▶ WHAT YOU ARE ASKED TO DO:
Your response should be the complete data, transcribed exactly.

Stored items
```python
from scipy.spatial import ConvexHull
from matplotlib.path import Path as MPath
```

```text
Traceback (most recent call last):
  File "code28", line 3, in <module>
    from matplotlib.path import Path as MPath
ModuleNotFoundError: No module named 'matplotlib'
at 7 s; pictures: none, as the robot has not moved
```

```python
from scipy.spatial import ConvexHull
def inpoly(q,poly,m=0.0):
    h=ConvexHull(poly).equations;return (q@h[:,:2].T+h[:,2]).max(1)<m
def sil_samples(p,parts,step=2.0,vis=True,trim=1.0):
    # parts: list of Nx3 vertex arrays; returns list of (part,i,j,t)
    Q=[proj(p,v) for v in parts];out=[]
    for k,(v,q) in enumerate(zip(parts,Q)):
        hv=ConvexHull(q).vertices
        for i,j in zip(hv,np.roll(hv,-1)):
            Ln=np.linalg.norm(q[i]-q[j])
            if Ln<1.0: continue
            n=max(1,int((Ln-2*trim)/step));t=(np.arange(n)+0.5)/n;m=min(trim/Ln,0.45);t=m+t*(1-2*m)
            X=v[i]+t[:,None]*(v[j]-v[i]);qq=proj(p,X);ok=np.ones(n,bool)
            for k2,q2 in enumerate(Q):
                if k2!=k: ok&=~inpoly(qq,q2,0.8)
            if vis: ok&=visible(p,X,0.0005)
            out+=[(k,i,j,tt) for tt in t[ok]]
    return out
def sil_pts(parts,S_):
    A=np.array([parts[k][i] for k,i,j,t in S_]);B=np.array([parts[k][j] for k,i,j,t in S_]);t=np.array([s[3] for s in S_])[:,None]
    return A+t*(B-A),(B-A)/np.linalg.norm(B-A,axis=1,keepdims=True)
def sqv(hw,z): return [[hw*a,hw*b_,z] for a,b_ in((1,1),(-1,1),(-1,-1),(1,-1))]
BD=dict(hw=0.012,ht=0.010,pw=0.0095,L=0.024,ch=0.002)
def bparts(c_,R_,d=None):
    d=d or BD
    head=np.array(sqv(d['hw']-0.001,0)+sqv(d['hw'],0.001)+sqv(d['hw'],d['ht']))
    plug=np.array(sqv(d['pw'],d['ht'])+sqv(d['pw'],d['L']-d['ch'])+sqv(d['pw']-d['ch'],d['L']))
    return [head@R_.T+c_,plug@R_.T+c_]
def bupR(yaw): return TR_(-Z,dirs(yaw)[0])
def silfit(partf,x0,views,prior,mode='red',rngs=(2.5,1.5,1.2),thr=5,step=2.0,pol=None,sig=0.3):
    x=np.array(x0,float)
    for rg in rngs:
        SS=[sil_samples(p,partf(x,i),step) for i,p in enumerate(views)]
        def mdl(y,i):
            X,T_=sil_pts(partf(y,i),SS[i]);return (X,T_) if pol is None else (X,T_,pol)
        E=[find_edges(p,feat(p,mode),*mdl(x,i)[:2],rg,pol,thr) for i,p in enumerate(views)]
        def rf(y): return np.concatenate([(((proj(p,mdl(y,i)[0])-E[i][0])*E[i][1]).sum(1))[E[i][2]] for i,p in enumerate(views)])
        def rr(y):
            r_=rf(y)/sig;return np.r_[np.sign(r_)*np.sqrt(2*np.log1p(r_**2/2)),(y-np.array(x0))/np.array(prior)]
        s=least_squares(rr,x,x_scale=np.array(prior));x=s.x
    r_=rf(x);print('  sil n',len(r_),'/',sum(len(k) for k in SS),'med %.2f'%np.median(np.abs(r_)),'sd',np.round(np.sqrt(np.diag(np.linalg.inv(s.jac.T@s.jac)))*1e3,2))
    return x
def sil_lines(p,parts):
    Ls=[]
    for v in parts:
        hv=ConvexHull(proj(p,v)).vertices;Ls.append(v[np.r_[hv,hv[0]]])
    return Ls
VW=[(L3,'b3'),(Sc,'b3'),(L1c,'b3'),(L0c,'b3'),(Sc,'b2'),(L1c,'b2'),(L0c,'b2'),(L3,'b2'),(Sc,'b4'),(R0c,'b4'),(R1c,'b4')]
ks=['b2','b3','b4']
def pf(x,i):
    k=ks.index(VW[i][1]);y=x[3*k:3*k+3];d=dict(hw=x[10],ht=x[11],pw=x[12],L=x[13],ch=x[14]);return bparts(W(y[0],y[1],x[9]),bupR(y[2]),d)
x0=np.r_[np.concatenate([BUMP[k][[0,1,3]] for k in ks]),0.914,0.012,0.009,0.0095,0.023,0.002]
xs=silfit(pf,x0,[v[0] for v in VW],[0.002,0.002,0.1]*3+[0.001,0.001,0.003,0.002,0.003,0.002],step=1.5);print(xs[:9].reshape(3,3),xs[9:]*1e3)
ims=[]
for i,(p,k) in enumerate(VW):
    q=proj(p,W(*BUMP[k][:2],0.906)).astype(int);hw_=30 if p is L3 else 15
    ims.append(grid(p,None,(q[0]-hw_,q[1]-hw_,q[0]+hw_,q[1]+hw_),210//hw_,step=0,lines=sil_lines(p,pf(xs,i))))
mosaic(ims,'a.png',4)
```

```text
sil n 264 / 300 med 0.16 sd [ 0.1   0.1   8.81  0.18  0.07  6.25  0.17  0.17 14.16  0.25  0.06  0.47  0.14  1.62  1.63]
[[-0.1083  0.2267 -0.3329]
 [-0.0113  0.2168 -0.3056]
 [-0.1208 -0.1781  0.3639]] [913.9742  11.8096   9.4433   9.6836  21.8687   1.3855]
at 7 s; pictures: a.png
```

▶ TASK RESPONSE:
```python
from scipy.spatial import ConvexHull
from matplotlib.path import Path as MPath
```

```text
Traceback (most recent call last):
  File "code28", line 3, in <module>
    from matplotlib.path import Path as MPath
ModuleNotFoundError: No module named 'matplotlib'
at 7 s; pictures: none, as the robot has not moved
```

```python
from scipy.spatial import ConvexHull
def inpoly(q,poly,m=0.0):
    h=ConvexHull(poly).equations;return (q@h[:,:2].T+h[:,2]).max(1)<m
def sil_samples(p,parts,step=2.0,vis=True,trim=1.0):
    # parts: list of Nx3 vertex arrays; returns list of (part,i,j,t)
    Q=[proj(p,v) for v in parts];out=[]
    for k,(v,q) in enumerate(zip(parts,Q)):
        hv=ConvexHull(q).vertices
        for i,j in zip(hv,np.roll(hv,-1)):
            Ln=np.linalg.norm(q[i]-q[j])
            if Ln<1.0: continue
            n=max(1,int((Ln-2*trim)/step));t=(np.arange(n)+0.5)/n;m=min(trim/Ln,0.45);t=m+t*(1-2*m)
            X=v[i]+t[:,None]*(v[j]-v[i]);qq=proj(p,X);ok=np.ones(n,bool)
            for k2,q2 in enumerate(Q):
                if k2!=k: ok&=~inpoly(qq,q2,0.8)
            if vis: ok&=visible(p,X,0.0005)
            out+=[(k,i,j,tt) for tt in t[ok]]
    return out
def sil_pts(parts,S_):
    A=np.array([parts[k][i] for k,i,j,t in S_]);B=np.array([parts[k][j] for k,i,j,t in S_]);t=np.array([s[3] for s in S_])[:,None]
    return A+t*(B-A),(B-A)/np.linalg.norm(B-A,axis=1,keepdims=True)
def sqv(hw,z): return [[hw*a,hw*b_,z] for a,b_ in((1,1),(-1,1),(-1,-1),(1,-1))]
BD=dict(hw=0.012,ht=0.010,pw=0.0095,L=0.024,ch=0.002)
def bparts(c_,R_,d=None):
    d=d or BD
    head=np.array(sqv(d['hw']-0.001,0)+sqv(d['hw'],0.001)+sqv(d['hw'],d['ht']))
    plug=np.array(sqv(d['pw'],d['ht'])+sqv(d['pw'],d['L']-d['ch'])+sqv(d['pw']-d['ch'],d['L']))
    return [head@R_.T+c_,plug@R_.T+c_]
def bupR(yaw): return TR_(-Z,dirs(yaw)[0])
def silfit(partf,x0,views,prior,mode='red',rngs=(2.5,1.5,1.2),thr=5,step=2.0,pol=None,sig=0.3):
    x=np.array(x0,float)
    for rg in rngs:
        SS=[sil_samples(p,partf(x,i),step) for i,p in enumerate(views)]
        def mdl(y,i):
            X,T_=sil_pts(partf(y,i),SS[i]);return (X,T_) if pol is None else (X,T_,pol)
        E=[find_edges(p,feat(p,mode),*mdl(x,i)[:2],rg,pol,thr) for i,p in enumerate(views)]
        def rf(y): return np.concatenate([(((proj(p,mdl(y,i)[0])-E[i][0])*E[i][1]).sum(1))[E[i][2]] for i,p in enumerate(views)])
        def rr(y):
            r_=rf(y)/sig;return np.r_[np.sign(r_)*np.sqrt(2*np.log1p(r_**2/2)),(y-np.array(x0))/np.array(prior)]
        s=least_squares(rr,x,x_scale=np.array(prior));x=s.x
    r_=rf(x);print('  sil n',len(r_),'/',sum(len(k) for k in SS),'med %.2f'%np.median(np.abs(r_)),'sd',np.round(np.sqrt(np.diag(np.linalg.inv(s.jac.T@s.jac)))*1e3,2))
    return x
def sil_lines(p,parts):
    Ls=[]
    for v in parts:
        hv=ConvexHull(proj(p,v)).vertices;Ls.append(v[np.r_[hv,hv[0]]])
    return Ls
VW=[(L3,'b3'),(Sc,'b3'),(L1c,'b3'),(L0c,'b3'),(Sc,'b2'),(L1c,'b2'),(L0c,'b2'),(L3,'b2'),(Sc,'b4'),(R0c,'b4'),(R1c,'b4')]
ks=['b2','b3','b4']
def pf(x,i):
    k=ks.index(VW[i][1]);y=x[3*k:3*k+3];d=dict(hw=x[10],ht=x[11],pw=x[12],L=x[13],ch=x[14]);return bparts(W(y[0],y[1],x[9]),bupR(y[2]),d)
x0=np.r_[np.concatenate([BUMP[k][[0,1,3]] for k in ks]),0.914,0.012,0.009,0.0095,0.023,0.002]
xs=silfit(pf,x0,[v[0] for v in VW],[0.002,0.002,0.1]*3+[0.001,0.001,0.003,0.002,0.003,0.002],step=1.5);print(xs[:9].reshape(3,3),xs[9:]*1e3)
ims=[]
for i,(p,k) in enumerate(VW):
    q=proj(p,W(*BUMP[k][:2],0.906)).astype(int);hw_=30 if p is L3 else 15
    ims.append(grid(p,None,(q[0]-hw_,q[1]-hw_,q[0]+hw_,q[1]+hw_),210//hw_,step=0,lines=sil_lines(p,pf(xs,i))))
mosaic(ims,'a.png',4)
```

```text
sil n 264 / 300 med 0.16 sd [ 0.1   0.1   8.81  0.18  0.07  6.25  0.17  0.17 14.16  0.25  0.06  0.47  0.14  1.62  1.63]
[[-0.1083  0.2267 -0.3329]
 [-0.0113  0.2168 -0.3056]
 [-0.1208 -0.1781  0.3639]] [913.9742  11.8096   9.4433   9.6836  21.8687   1.3855]
at 7 s; pictures: a.png
```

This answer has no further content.